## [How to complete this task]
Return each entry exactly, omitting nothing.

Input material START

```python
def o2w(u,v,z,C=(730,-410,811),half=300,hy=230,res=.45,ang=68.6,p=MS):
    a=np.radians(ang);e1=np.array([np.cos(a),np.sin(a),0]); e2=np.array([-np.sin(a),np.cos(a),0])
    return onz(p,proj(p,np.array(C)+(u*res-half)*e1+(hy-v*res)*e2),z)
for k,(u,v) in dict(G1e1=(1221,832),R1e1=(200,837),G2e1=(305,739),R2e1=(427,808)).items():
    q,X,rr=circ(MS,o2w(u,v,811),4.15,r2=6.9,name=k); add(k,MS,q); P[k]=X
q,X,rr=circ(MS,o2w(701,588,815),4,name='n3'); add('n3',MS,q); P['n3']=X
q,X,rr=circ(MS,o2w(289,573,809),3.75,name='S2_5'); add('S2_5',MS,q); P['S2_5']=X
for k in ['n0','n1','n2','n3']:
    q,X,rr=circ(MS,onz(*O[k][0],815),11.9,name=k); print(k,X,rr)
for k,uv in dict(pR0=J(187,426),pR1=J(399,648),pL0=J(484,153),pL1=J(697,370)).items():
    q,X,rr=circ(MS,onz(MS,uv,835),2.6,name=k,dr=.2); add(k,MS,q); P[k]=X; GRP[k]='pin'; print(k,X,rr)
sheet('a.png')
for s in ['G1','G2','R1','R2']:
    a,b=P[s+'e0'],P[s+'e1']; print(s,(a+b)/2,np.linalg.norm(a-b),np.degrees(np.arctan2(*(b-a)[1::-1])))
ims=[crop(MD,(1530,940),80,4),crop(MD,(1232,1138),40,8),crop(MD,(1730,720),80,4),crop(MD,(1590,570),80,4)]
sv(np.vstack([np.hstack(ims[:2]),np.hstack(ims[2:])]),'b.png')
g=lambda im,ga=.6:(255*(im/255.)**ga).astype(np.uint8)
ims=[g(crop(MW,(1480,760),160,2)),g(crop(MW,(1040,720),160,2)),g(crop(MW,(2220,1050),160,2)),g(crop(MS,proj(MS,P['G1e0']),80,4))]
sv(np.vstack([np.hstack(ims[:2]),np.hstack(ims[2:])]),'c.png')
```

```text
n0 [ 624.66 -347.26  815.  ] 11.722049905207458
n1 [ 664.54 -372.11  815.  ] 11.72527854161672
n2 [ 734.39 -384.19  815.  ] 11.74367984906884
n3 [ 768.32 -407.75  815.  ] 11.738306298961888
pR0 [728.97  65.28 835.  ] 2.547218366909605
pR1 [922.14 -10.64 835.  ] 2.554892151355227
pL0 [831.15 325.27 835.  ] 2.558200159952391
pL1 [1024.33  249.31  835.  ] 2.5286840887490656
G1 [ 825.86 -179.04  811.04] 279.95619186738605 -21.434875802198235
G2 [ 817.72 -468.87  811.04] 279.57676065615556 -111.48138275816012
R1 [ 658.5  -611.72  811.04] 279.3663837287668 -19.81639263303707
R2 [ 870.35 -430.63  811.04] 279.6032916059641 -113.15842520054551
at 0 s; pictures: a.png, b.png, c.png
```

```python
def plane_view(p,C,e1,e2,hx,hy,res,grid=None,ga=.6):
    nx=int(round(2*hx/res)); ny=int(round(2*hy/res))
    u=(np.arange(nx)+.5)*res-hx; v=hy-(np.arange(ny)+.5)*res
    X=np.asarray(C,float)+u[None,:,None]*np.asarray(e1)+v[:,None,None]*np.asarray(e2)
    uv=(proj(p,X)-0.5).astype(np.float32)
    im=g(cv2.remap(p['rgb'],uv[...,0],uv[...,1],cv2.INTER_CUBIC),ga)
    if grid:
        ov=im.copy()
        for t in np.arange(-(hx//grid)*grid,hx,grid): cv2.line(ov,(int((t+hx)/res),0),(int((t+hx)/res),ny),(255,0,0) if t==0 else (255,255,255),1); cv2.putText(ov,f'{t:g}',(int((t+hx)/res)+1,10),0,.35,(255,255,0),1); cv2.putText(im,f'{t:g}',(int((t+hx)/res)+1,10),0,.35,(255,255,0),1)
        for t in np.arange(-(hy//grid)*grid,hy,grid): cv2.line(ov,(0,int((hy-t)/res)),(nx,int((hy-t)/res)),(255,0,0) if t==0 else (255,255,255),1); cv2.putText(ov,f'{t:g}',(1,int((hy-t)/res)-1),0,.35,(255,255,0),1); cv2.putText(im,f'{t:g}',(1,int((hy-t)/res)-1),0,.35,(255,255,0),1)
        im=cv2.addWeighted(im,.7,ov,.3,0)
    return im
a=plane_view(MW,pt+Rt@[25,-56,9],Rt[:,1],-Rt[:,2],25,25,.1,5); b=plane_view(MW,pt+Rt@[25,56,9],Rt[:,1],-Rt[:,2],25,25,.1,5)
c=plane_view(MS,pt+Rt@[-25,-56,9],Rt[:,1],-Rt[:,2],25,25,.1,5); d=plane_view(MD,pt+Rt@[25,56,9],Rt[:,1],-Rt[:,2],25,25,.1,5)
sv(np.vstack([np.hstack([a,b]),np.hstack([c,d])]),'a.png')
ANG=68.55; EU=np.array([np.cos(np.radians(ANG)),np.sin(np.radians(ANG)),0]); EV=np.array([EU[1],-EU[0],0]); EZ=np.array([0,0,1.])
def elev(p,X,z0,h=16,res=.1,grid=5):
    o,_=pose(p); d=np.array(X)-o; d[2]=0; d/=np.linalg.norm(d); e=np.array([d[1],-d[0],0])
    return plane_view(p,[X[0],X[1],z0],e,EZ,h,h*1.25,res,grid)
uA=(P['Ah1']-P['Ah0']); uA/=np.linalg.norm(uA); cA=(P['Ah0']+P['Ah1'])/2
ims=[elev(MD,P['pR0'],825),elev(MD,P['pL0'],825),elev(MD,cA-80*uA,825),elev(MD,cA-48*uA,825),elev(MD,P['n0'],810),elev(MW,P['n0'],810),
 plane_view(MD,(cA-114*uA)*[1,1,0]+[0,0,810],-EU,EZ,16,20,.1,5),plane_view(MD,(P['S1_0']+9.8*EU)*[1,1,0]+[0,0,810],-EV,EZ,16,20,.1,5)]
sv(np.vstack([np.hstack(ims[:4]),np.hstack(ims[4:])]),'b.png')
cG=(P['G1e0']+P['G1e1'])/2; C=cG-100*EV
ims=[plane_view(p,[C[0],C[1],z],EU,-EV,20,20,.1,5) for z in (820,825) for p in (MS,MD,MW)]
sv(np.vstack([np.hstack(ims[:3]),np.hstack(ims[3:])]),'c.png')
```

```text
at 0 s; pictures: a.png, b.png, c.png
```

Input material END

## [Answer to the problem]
```python
def o2w(u,v,z,C=(730,-410,811),half=300,hy=230,res=.45,ang=68.6,p=MS):
    a=np.radians(ang);e1=np.array([np.cos(a),np.sin(a),0]); e2=np.array([-np.sin(a),np.cos(a),0])
    return onz(p,proj(p,np.array(C)+(u*res-half)*e1+(hy-v*res)*e2),z)
for k,(u,v) in dict(G1e1=(1221,832),R1e1=(200,837),G2e1=(305,739),R2e1=(427,808)).items():
    q,X,rr=circ(MS,o2w(u,v,811),4.15,r2=6.9,name=k); add(k,MS,q); P[k]=X
q,X,rr=circ(MS,o2w(701,588,815),4,name='n3'); add('n3',MS,q); P['n3']=X
q,X,rr=circ(MS,o2w(289,573,809),3.75,name='S2_5'); add('S2_5',MS,q); P['S2_5']=X
for k in ['n0','n1','n2','n3']:
    q,X,rr=circ(MS,onz(*O[k][0],815),11.9,name=k); print(k,X,rr)
for k,uv in dict(pR0=J(187,426),pR1=J(399,648),pL0=J(484,153),pL1=J(697,370)).items():
    q,X,rr=circ(MS,onz(MS,uv,835),2.6,name=k,dr=.2); add(k,MS,q); P[k]=X; GRP[k]='pin'; print(k,X,rr)
sheet('a.png')
for s in ['G1','G2','R1','R2']:
    a,b=P[s+'e0'],P[s+'e1']; print(s,(a+b)/2,np.linalg.norm(a-b),np.degrees(np.arctan2(*(b-a)[1::-1])))
ims=[crop(MD,(1530,940),80,4),crop(MD,(1232,1138),40,8),crop(MD,(1730,720),80,4),crop(MD,(1590,570),80,4)]
sv(np.vstack([np.hstack(ims[:2]),np.hstack(ims[2:])]),'b.png')
g=lambda im,ga=.6:(255*(im/255.)**ga).astype(np.uint8)
ims=[g(crop(MW,(1480,760),160,2)),g(crop(MW,(1040,720),160,2)),g(crop(MW,(2220,1050),160,2)),g(crop(MS,proj(MS,P['G1e0']),80,4))]
sv(np.vstack([np.hstack(ims[:2]),np.hstack(ims[2:])]),'c.png')
```

```text
n0 [ 624.66 -347.26  815.  ] 11.722049905207458
n1 [ 664.54 -372.11  815.  ] 11.72527854161672
n2 [ 734.39 -384.19  815.  ] 11.74367984906884
n3 [ 768.32 -407.75  815.  ] 11.738306298961888
pR0 [728.97  65.28 835.  ] 2.547218366909605
pR1 [922.14 -10.64 835.  ] 2.554892151355227
pL0 [831.15 325.27 835.  ] 2.558200159952391
pL1 [1024.33  249.31  835.  ] 2.5286840887490656
G1 [ 825.86 -179.04  811.04] 279.95619186738605 -21.434875802198235
G2 [ 817.72 -468.87  811.04] 279.57676065615556 -111.48138275816012
R1 [ 658.5  -611.72  811.04] 279.3663837287668 -19.81639263303707
R2 [ 870.35 -430.63  811.04] 279.6032916059641 -113.15842520054551
at 0 s; pictures: a.png, b.png, c.png
```

```python
def plane_view(p,C,e1,e2,hx,hy,res,grid=None,ga=.6):
    nx=int(round(2*hx/res)); ny=int(round(2*hy/res))
    u=(np.arange(nx)+.5)*res-hx; v=hy-(np.arange(ny)+.5)*res
    X=np.asarray(C,float)+u[None,:,None]*np.asarray(e1)+v[:,None,None]*np.asarray(e2)
    uv=(proj(p,X)-0.5).astype(np.float32)
    im=g(cv2.remap(p['rgb'],uv[...,0],uv[...,1],cv2.INTER_CUBIC),ga)
    if grid:
        ov=im.copy()
        for t in np.arange(-(hx//grid)*grid,hx,grid): cv2.line(ov,(int((t+hx)/res),0),(int((t+hx)/res),ny),(255,0,0) if t==0 else (255,255,255),1); cv2.putText(ov,f'{t:g}',(int((t+hx)/res)+1,10),0,.35,(255,255,0),1); cv2.putText(im,f'{t:g}',(int((t+hx)/res)+1,10),0,.35,(255,255,0),1)
        for t in np.arange(-(hy//grid)*grid,hy,grid): cv2.line(ov,(0,int((hy-t)/res)),(nx,int((hy-t)/res)),(255,0,0) if t==0 else (255,255,255),1); cv2.putText(ov,f'{t:g}',(1,int((hy-t)/res)-1),0,.35,(255,255,0),1); cv2.putText(im,f'{t:g}',(1,int((hy-t)/res)-1),0,.35,(255,255,0),1)
        im=cv2.addWeighted(im,.7,ov,.3,0)
    return im
a=plane_view(MW,pt+Rt@[25,-56,9],Rt[:,1],-Rt[:,2],25,25,.1,5); b=plane_view(MW,pt+Rt@[25,56,9],Rt[:,1],-Rt[:,2],25,25,.1,5)
c=plane_view(MS,pt+Rt@[-25,-56,9],Rt[:,1],-Rt[:,2],25,25,.1,5); d=plane_view(MD,pt+Rt@[25,56,9],Rt[:,1],-Rt[:,2],25,25,.1,5)
sv(np.vstack([np.hstack([a,b]),np.hstack([c,d])]),'a.png')
ANG=68.55; EU=np.array([np.cos(np.radians(ANG)),np.sin(np.radians(ANG)),0]); EV=np.array([EU[1],-EU[0],0]); EZ=np.array([0,0,1.])
def elev(p,X,z0,h=16,res=.1,grid=5):
    o,_=pose(p); d=np.array(X)-o; d[2]=0; d/=np.linalg.norm(d); e=np.array([d[1],-d[0],0])
    return plane_view(p,[X[0],X[1],z0],e,EZ,h,h*1.25,res,grid)
uA=(P['Ah1']-P['Ah0']); uA/=np.linalg.norm(uA); cA=(P['Ah0']+P['Ah1'])/2
ims=[elev(MD,P['pR0'],825),elev(MD,P['pL0'],825),elev(MD,cA-80*uA,825),elev(MD,cA-48*uA,825),elev(MD,P['n0'],810),elev(MW,P['n0'],810),
 plane_view(MD,(cA-114*uA)*[1,1,0]+[0,0,810],-EU,EZ,16,20,.1,5),plane_view(MD,(P['S1_0']+9.8*EU)*[1,1,0]+[0,0,810],-EV,EZ,16,20,.1,5)]
sv(np.vstack([np.hstack(ims[:4]),np.hstack(ims[4:])]),'b.png')
cG=(P['G1e0']+P['G1e1'])/2; C=cG-100*EV
ims=[plane_view(p,[C[0],C[1],z],EU,-EV,20,20,.1,5) for z in (820,825) for p in (MS,MD,MW)]
sv(np.vstack([np.hstack(ims[:3]),np.hstack(ims[3:])]),'c.png')
```

```text
at 0 s; pictures: a.png, b.png, c.png
```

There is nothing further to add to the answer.